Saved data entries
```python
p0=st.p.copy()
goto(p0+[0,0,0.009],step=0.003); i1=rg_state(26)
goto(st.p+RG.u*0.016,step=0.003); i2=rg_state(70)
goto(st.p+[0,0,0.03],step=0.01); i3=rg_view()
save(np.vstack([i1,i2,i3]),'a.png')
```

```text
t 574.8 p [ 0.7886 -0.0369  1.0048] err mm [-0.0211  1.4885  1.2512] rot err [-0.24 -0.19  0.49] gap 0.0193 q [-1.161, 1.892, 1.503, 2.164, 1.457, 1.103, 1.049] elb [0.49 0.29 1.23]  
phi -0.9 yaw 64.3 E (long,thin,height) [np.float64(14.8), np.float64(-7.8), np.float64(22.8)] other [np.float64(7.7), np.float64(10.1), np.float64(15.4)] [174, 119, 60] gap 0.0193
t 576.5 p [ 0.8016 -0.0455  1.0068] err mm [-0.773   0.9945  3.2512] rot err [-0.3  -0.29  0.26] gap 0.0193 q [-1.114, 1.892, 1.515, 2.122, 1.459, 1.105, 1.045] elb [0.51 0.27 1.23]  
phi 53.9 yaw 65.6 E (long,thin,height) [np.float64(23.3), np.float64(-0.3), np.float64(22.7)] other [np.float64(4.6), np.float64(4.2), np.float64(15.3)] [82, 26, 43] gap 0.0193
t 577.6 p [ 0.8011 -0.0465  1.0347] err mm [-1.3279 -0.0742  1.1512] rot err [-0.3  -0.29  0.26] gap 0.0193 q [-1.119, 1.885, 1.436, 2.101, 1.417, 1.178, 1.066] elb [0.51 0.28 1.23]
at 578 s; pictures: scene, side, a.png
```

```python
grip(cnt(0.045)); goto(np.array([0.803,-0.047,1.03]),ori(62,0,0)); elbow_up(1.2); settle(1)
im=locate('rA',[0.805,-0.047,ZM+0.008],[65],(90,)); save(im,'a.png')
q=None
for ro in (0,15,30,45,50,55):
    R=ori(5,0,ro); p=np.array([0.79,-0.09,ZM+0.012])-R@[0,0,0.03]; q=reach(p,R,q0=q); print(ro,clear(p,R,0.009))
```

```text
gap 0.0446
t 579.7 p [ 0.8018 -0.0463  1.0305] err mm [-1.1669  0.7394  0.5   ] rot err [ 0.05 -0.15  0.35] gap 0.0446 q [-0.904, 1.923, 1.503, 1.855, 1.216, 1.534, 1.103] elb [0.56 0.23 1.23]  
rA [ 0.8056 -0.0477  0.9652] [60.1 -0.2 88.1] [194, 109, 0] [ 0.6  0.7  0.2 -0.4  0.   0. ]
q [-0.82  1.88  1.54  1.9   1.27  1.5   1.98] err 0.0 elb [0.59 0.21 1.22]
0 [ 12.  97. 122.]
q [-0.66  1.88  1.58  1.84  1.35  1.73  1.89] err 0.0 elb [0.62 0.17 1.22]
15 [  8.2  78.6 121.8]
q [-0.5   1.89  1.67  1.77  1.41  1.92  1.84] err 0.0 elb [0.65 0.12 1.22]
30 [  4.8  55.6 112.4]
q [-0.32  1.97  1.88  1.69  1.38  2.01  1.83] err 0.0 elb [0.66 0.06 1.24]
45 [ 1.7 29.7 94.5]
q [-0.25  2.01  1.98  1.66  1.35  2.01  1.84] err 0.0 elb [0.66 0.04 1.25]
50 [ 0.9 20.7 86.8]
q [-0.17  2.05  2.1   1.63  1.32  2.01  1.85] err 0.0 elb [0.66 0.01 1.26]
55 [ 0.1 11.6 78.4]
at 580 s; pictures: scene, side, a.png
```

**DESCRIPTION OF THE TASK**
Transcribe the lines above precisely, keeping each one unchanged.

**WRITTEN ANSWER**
```python
p0=st.p.copy()
goto(p0+[0,0,0.009],step=0.003); i1=rg_state(26)
goto(st.p+RG.u*0.016,step=0.003); i2=rg_state(70)
goto(st.p+[0,0,0.03],step=0.01); i3=rg_view()
save(np.vstack([i1,i2,i3]),'a.png')
```

```text
t 574.8 p [ 0.7886 -0.0369  1.0048] err mm [-0.0211  1.4885  1.2512] rot err [-0.24 -0.19  0.49] gap 0.0193 q [-1.161, 1.892, 1.503, 2.164, 1.457, 1.103, 1.049] elb [0.49 0.29 1.23]  
phi -0.9 yaw 64.3 E (long,thin,height) [np.float64(14.8), np.float64(-7.8), np.float64(22.8)] other [np.float64(7.7), np.float64(10.1), np.float64(15.4)] [174, 119, 60] gap 0.0193
t 576.5 p [ 0.8016 -0.0455  1.0068] err mm [-0.773   0.9945  3.2512] rot err [-0.3  -0.29  0.26] gap 0.0193 q [-1.114, 1.892, 1.515, 2.122, 1.459, 1.105, 1.045] elb [0.51 0.27 1.23]  
phi 53.9 yaw 65.6 E (long,thin,height) [np.float64(23.3), np.float64(-0.3), np.float64(22.7)] other [np.float64(4.6), np.float64(4.2), np.float64(15.3)] [82, 26, 43] gap 0.0193
t 577.6 p [ 0.8011 -0.0465  1.0347] err mm [-1.3279 -0.0742  1.1512] rot err [-0.3  -0.29  0.26] gap 0.0193 q [-1.119, 1.885, 1.436, 2.101, 1.417, 1.178, 1.066] elb [0.51 0.28 1.23]
at 578 s; pictures: scene, side, a.png
```

```python
grip(cnt(0.045)); goto(np.array([0.803,-0.047,1.03]),ori(62,0,0)); elbow_up(1.2); settle(1)
im=locate('rA',[0.805,-0.047,ZM+0.008],[65],(90,)); save(im,'a.png')
q=None
for ro in (0,15,30,45,50,55):
    R=ori(5,0,ro); p=np.array([0.79,-0.09,ZM+0.012])-R@[0,0,0.03]; q=reach(p,R,q0=q); print(ro,clear(p,R,0.009))
```

```text
gap 0.0446
t 579.7 p [ 0.8018 -0.0463  1.0305] err mm [-1.1669  0.7394  0.5   ] rot err [ 0.05 -0.15  0.35] gap 0.0446 q [-0.904, 1.923, 1.503, 1.855, 1.216, 1.534, 1.103] elb [0.56 0.23 1.23]  
rA [ 0.8056 -0.0477  0.9652] [60.1 -0.2 88.1] [194, 109, 0] [ 0.6  0.7  0.2 -0.4  0.   0. ]
q [-0.82  1.88  1.54  1.9   1.27  1.5   1.98] err 0.0 elb [0.59 0.21 1.22]
0 [ 12.  97. 122.]
q [-0.66  1.88  1.58  1.84  1.35  1.73  1.89] err 0.0 elb [0.62 0.17 1.22]
15 [  8.2  78.6 121.8]
q [-0.5   1.89  1.67  1.77  1.41  1.92  1.84] err 0.0 elb [0.65 0.12 1.22]
30 [  4.8  55.6 112.4]
q [-0.32  1.97  1.88  1.69  1.38  2.01  1.83] err 0.0 elb [0.66 0.06 1.24]
45 [ 1.7 29.7 94.5]
q [-0.25  2.01  1.98  1.66  1.35  2.01  1.84] err 0.0 elb [0.66 0.04 1.25]
50 [ 0.9 20.7 86.8]
q [-0.17  2.05  2.1   1.63  1.32  2.01  1.85] err 0.0 elb [0.66 0.01 1.26]
55 [ 0.1 11.6 78.4]
at 580 s; pictures: scene, side, a.png
```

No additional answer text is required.